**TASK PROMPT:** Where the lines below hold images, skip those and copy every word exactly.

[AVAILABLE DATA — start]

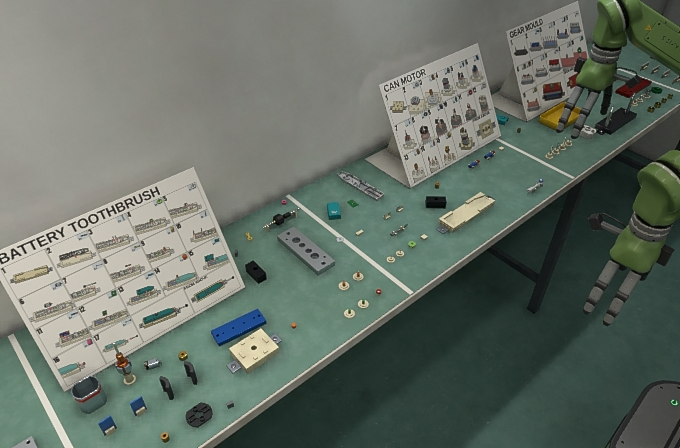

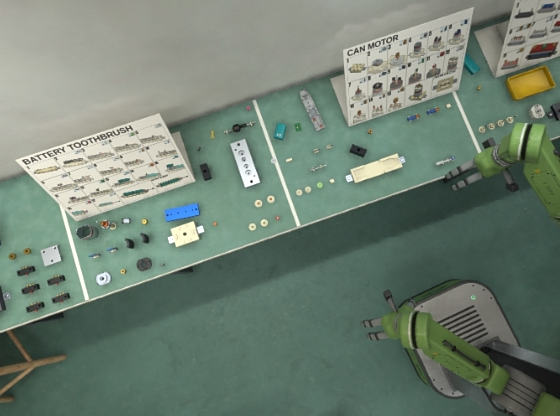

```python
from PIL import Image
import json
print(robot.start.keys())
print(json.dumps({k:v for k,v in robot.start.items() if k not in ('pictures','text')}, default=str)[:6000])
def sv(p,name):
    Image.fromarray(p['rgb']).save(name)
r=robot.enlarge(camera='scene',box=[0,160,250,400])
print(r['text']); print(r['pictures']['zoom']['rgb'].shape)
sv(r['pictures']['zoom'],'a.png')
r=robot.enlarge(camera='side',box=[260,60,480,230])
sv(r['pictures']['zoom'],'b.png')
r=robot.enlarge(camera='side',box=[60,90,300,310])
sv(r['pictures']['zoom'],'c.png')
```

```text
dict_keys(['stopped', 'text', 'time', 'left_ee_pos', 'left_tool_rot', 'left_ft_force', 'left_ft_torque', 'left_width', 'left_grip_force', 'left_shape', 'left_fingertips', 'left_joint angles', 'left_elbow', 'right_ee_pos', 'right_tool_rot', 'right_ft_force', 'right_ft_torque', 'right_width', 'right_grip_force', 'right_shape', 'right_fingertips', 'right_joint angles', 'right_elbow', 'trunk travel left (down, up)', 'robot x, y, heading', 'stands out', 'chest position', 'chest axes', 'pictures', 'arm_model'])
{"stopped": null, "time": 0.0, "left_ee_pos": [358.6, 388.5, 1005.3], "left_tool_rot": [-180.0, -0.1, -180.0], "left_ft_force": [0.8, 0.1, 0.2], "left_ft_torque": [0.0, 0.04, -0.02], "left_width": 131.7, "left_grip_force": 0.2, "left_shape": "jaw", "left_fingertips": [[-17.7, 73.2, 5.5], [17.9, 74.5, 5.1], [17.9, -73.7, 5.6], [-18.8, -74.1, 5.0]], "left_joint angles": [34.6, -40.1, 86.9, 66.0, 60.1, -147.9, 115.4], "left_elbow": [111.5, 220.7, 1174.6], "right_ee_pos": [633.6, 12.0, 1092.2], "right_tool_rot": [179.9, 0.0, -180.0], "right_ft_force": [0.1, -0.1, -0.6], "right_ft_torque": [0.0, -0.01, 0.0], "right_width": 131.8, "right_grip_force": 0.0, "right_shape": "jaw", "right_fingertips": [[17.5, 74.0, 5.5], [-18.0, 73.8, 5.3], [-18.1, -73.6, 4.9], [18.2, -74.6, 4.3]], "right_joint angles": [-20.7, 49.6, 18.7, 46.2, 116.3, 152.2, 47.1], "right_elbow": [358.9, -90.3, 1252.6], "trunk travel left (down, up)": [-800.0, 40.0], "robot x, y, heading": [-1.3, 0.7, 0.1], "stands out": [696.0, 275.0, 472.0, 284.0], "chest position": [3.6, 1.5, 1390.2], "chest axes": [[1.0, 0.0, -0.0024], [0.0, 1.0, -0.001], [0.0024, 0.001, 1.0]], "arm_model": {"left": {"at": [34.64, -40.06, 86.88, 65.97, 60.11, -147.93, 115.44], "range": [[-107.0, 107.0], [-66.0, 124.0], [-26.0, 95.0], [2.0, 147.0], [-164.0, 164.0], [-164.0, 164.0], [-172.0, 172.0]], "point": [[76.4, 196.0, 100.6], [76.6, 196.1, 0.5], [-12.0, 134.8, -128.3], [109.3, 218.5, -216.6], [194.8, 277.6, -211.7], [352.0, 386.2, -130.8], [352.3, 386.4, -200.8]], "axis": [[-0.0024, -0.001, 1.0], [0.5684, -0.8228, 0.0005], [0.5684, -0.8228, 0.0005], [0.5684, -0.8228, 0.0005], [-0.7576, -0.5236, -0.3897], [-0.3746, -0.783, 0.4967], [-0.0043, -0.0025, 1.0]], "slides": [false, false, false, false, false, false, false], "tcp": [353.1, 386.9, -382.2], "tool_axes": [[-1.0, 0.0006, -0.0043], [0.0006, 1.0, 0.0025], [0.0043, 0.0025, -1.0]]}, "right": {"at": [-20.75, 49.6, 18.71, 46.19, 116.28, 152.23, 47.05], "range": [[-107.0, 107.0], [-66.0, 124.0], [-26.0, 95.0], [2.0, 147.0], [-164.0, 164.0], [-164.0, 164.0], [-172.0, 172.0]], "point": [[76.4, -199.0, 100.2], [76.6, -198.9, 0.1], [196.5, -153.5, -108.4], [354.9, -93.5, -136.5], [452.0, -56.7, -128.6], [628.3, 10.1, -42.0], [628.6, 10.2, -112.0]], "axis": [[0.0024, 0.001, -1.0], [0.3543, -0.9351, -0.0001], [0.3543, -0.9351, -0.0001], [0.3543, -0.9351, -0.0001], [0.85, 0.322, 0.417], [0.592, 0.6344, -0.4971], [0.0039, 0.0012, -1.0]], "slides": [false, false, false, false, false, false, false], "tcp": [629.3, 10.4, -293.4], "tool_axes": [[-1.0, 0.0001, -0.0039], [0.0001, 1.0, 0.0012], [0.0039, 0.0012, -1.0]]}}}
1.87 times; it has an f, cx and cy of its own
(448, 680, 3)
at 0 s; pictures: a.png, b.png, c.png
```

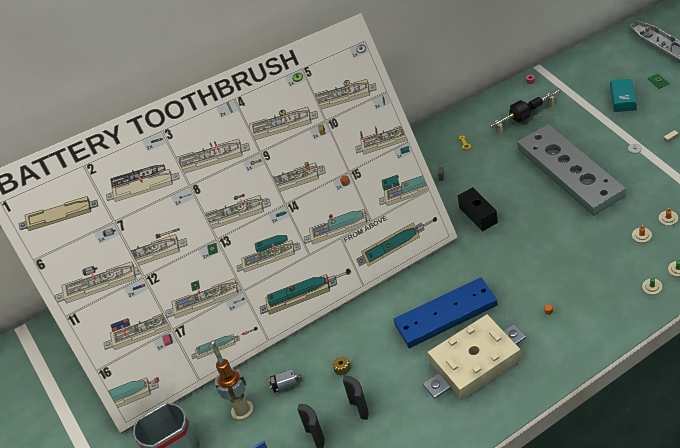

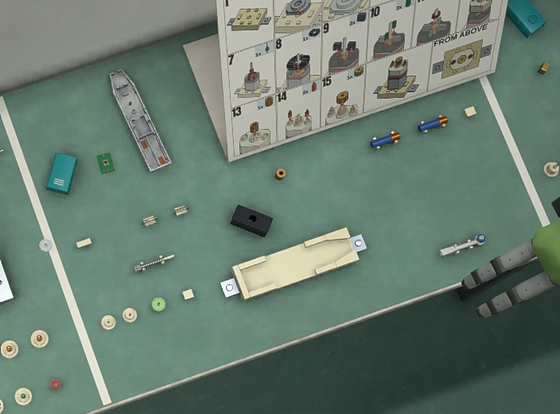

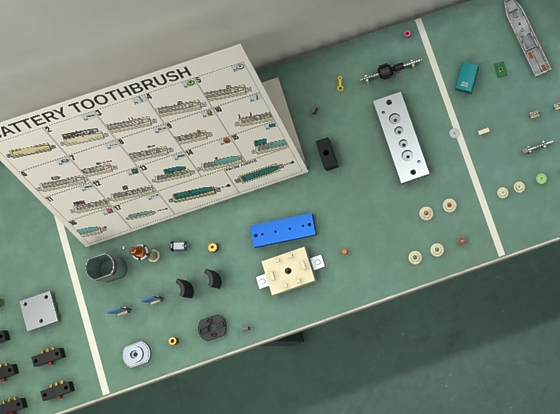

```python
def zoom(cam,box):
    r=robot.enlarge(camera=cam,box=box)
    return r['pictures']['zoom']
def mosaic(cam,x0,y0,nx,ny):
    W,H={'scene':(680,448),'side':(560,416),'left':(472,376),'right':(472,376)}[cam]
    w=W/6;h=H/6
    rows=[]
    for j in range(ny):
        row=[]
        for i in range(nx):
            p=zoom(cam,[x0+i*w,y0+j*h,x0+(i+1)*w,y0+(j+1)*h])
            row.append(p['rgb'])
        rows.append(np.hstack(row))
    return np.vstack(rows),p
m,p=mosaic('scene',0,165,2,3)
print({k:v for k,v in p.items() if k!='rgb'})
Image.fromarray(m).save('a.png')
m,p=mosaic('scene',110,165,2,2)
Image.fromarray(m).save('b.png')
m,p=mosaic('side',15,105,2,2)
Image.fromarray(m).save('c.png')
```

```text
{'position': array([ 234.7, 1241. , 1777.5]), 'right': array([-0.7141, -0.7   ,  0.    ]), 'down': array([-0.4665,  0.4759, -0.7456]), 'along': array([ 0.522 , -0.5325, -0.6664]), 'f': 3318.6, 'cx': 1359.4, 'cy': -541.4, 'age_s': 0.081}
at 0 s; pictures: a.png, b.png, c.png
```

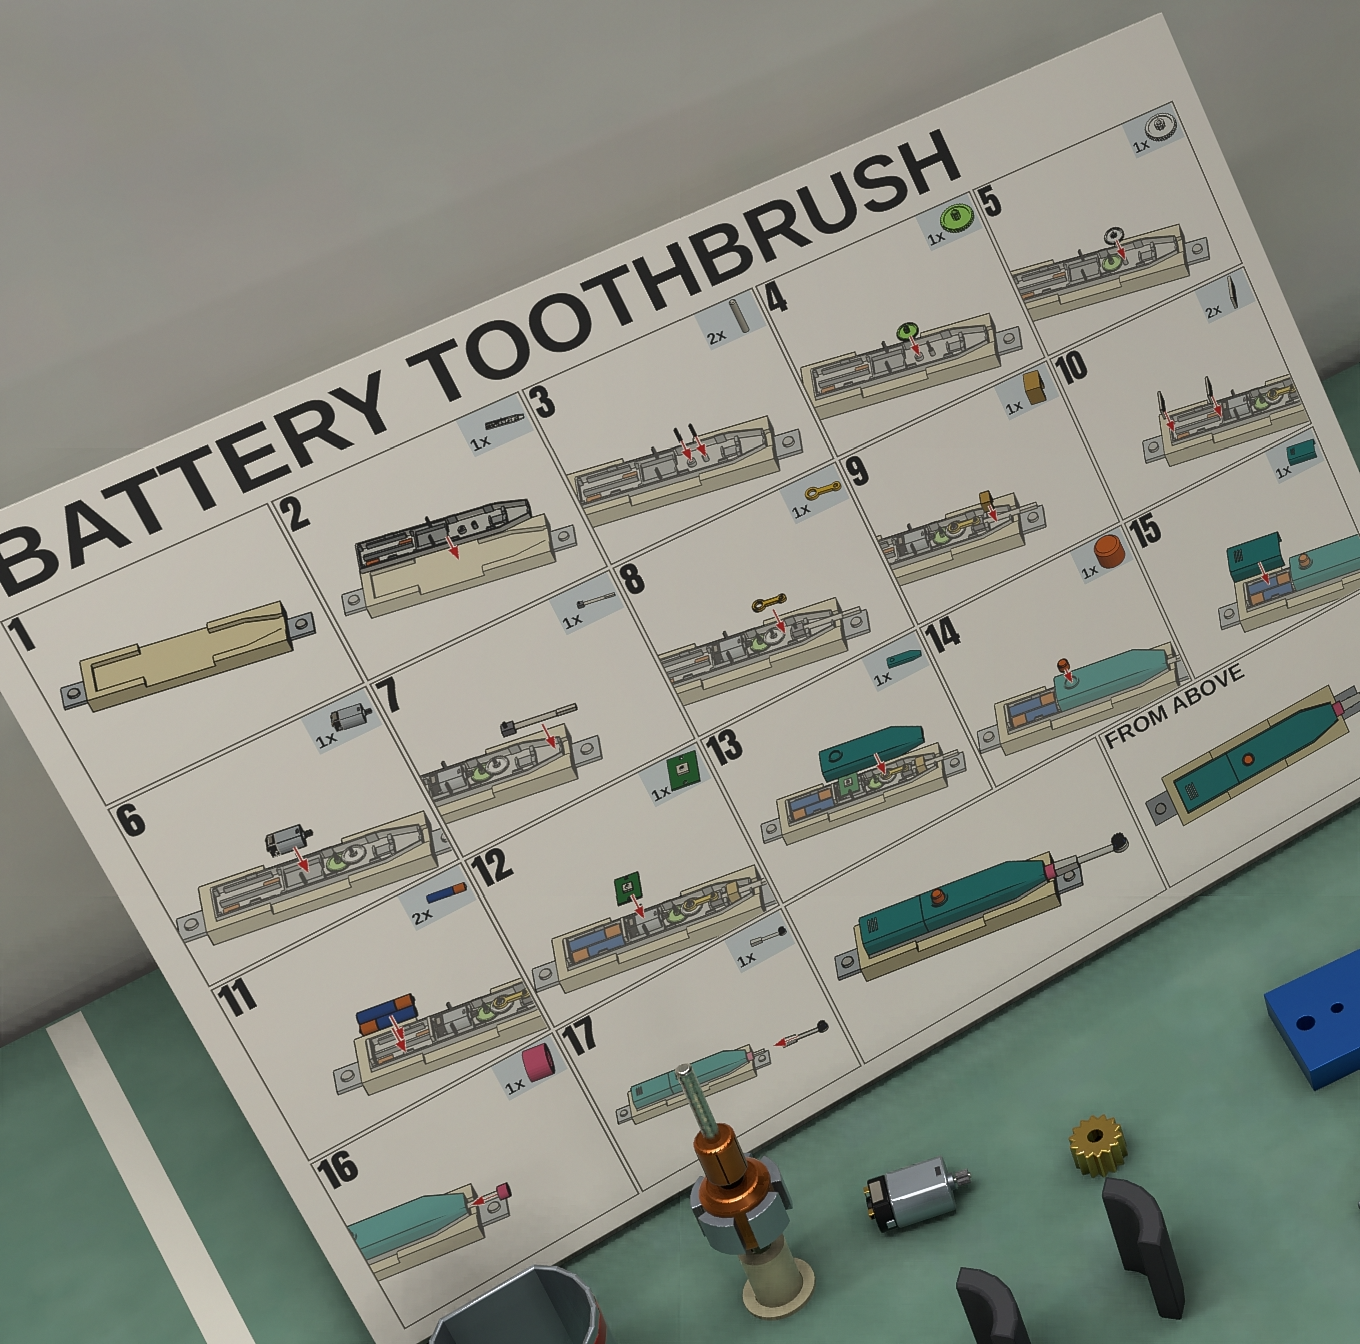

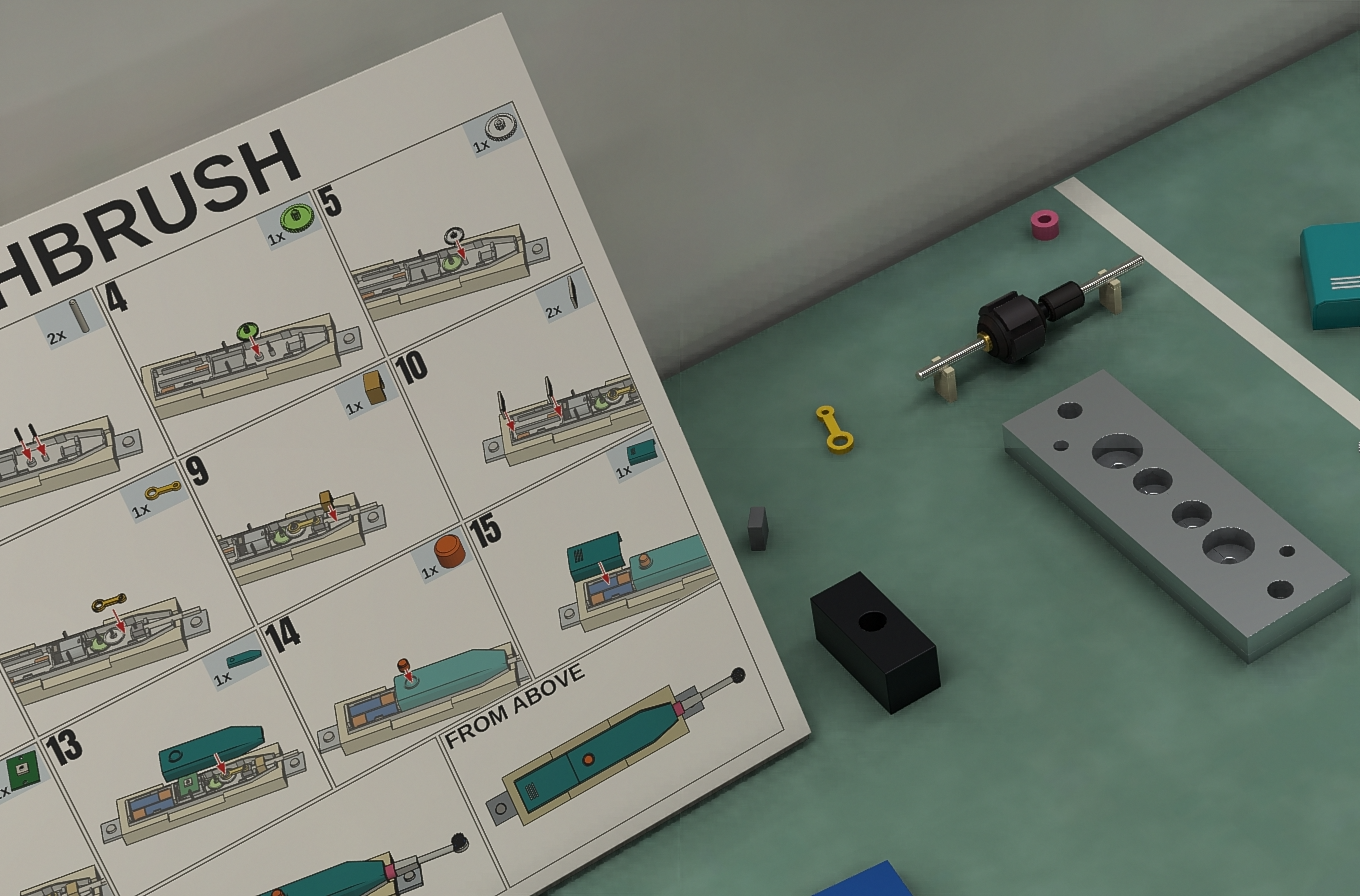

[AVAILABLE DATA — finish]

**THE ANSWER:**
```python
from PIL import Image
import json
print(robot.start.keys())
print(json.dumps({k:v for k,v in robot.start.items() if k not in ('pictures','text')}, default=str)[:6000])
def sv(p,name):
    Image.fromarray(p['rgb']).save(name)
r=robot.enlarge(camera='scene',box=[0,160,250,400])
print(r['text']); print(r['pictures']['zoom']['rgb'].shape)
sv(r['pictures']['zoom'],'a.png')
r=robot.enlarge(camera='side',box=[260,60,480,230])
sv(r['pictures']['zoom'],'b.png')
r=robot.enlarge(camera='side',box=[60,90,300,310])
sv(r['pictures']['zoom'],'c.png')
```

```text
dict_keys(['stopped', 'text', 'time', 'left_ee_pos', 'left_tool_rot', 'left_ft_force', 'left_ft_torque', 'left_width', 'left_grip_force', 'left_shape', 'left_fingertips', 'left_joint angles', 'left_elbow', 'right_ee_pos', 'right_tool_rot', 'right_ft_force', 'right_ft_torque', 'right_width', 'right_grip_force', 'right_shape', 'right_fingertips', 'right_joint angles', 'right_elbow', 'trunk travel left (down, up)', 'robot x, y, heading', 'stands out', 'chest position', 'chest axes', 'pictures', 'arm_model'])
{"stopped": null, "time": 0.0, "left_ee_pos": [358.6, 388.5, 1005.3], "left_tool_rot": [-180.0, -0.1, -180.0], "left_ft_force": [0.8, 0.1, 0.2], "left_ft_torque": [0.0, 0.04, -0.02], "left_width": 131.7, "left_grip_force": 0.2, "left_shape": "jaw", "left_fingertips": [[-17.7, 73.2, 5.5], [17.9, 74.5, 5.1], [17.9, -73.7, 5.6], [-18.8, -74.1, 5.0]], "left_joint angles": [34.6, -40.1, 86.9, 66.0, 60.1, -147.9, 115.4], "left_elbow": [111.5, 220.7, 1174.6], "right_ee_pos": [633.6, 12.0, 1092.2], "right_tool_rot": [179.9, 0.0, -180.0], "right_ft_force": [0.1, -0.1, -0.6], "right_ft_torque": [0.0, -0.01, 0.0], "right_width": 131.8, "right_grip_force": 0.0, "right_shape": "jaw", "right_fingertips": [[17.5, 74.0, 5.5], [-18.0, 73.8, 5.3], [-18.1, -73.6, 4.9], [18.2, -74.6, 4.3]], "right_joint angles": [-20.7, 49.6, 18.7, 46.2, 116.3, 152.2, 47.1], "right_elbow": [358.9, -90.3, 1252.6], "trunk travel left (down, up)": [-800.0, 40.0], "robot x, y, heading": [-1.3, 0.7, 0.1], "stands out": [696.0, 275.0, 472.0, 284.0], "chest position": [3.6, 1.5, 1390.2], "chest axes": [[1.0, 0.0, -0.0024], [0.0, 1.0, -0.001], [0.0024, 0.001, 1.0]], "arm_model": {"left": {"at": [34.64, -40.06, 86.88, 65.97, 60.11, -147.93, 115.44], "range": [[-107.0, 107.0], [-66.0, 124.0], [-26.0, 95.0], [2.0, 147.0], [-164.0, 164.0], [-164.0, 164.0], [-172.0, 172.0]], "point": [[76.4, 196.0, 100.6], [76.6, 196.1, 0.5], [-12.0, 134.8, -128.3], [109.3, 218.5, -216.6], [194.8, 277.6, -211.7], [352.0, 386.2, -130.8], [352.3, 386.4, -200.8]], "axis": [[-0.0024, -0.001, 1.0], [0.5684, -0.8228, 0.0005], [0.5684, -0.8228, 0.0005], [0.5684, -0.8228, 0.0005], [-0.7576, -0.5236, -0.3897], [-0.3746, -0.783, 0.4967], [-0.0043, -0.0025, 1.0]], "slides": [false, false, false, false, false, false, false], "tcp": [353.1, 386.9, -382.2], "tool_axes": [[-1.0, 0.0006, -0.0043], [0.0006, 1.0, 0.0025], [0.0043, 0.0025, -1.0]]}, "right": {"at": [-20.75, 49.6, 18.71, 46.19, 116.28, 152.23, 47.05], "range": [[-107.0, 107.0], [-66.0, 124.0], [-26.0, 95.0], [2.0, 147.0], [-164.0, 164.0], [-164.0, 164.0], [-172.0, 172.0]], "point": [[76.4, -199.0, 100.2], [76.6, -198.9, 0.1], [196.5, -153.5, -108.4], [354.9, -93.5, -136.5], [452.0, -56.7, -128.6], [628.3, 10.1, -42.0], [628.6, 10.2, -112.0]], "axis": [[0.0024, 0.001, -1.0], [0.3543, -0.9351, -0.0001], [0.3543, -0.9351, -0.0001], [0.3543, -0.9351, -0.0001], [0.85, 0.322, 0.417], [0.592, 0.6344, -0.4971], [0.0039, 0.0012, -1.0]], "slides": [false, false, false, false, false, false, false], "tcp": [629.3, 10.4, -293.4], "tool_axes": [[-1.0, 0.0001, -0.0039], [0.0001, 1.0, 0.0012], [0.0039, 0.0012, -1.0]]}}}
1.87 times; it has an f, cx and cy of its own
(448, 680, 3)
at 0 s; pictures: a.png, b.png, c.png
```




```python
def zoom(cam,box):
    r=robot.enlarge(camera=cam,box=box)
    return r['pictures']['zoom']
def mosaic(cam,x0,y0,nx,ny):
    W,H={'scene':(680,448),'side':(560,416),'left':(472,376),'right':(472,376)}[cam]
    w=W/6;h=H/6
    rows=[]
    for j in range(ny):
        row=[]
        for i in range(nx):
            p=zoom(cam,[x0+i*w,y0+j*h,x0+(i+1)*w,y0+(j+1)*h])
            row.append(p['rgb'])
        rows.append(np.hstack(row))
    return np.vstack(rows),p
m,p=mosaic('scene',0,165,2,3)
print({k:v for k,v in p.items() if k!='rgb'})
Image.fromarray(m).save('a.png')
m,p=mosaic('scene',110,165,2,2)
Image.fromarray(m).save('b.png')
m,p=mosaic('side',15,105,2,2)
Image.fromarray(m).save('c.png')
```

```text
{'position': array([ 234.7, 1241. , 1777.5]), 'right': array([-0.7141, -0.7   ,  0.    ]), 'down': array([-0.4665,  0.4759, -0.7456]), 'along': array([ 0.522 , -0.5325, -0.6664]), 'f': 3318.6, 'cx': 1359.4, 'cy': -541.4, 'age_s': 0.081}
at 0 s; pictures: a.png, b.png, c.png
```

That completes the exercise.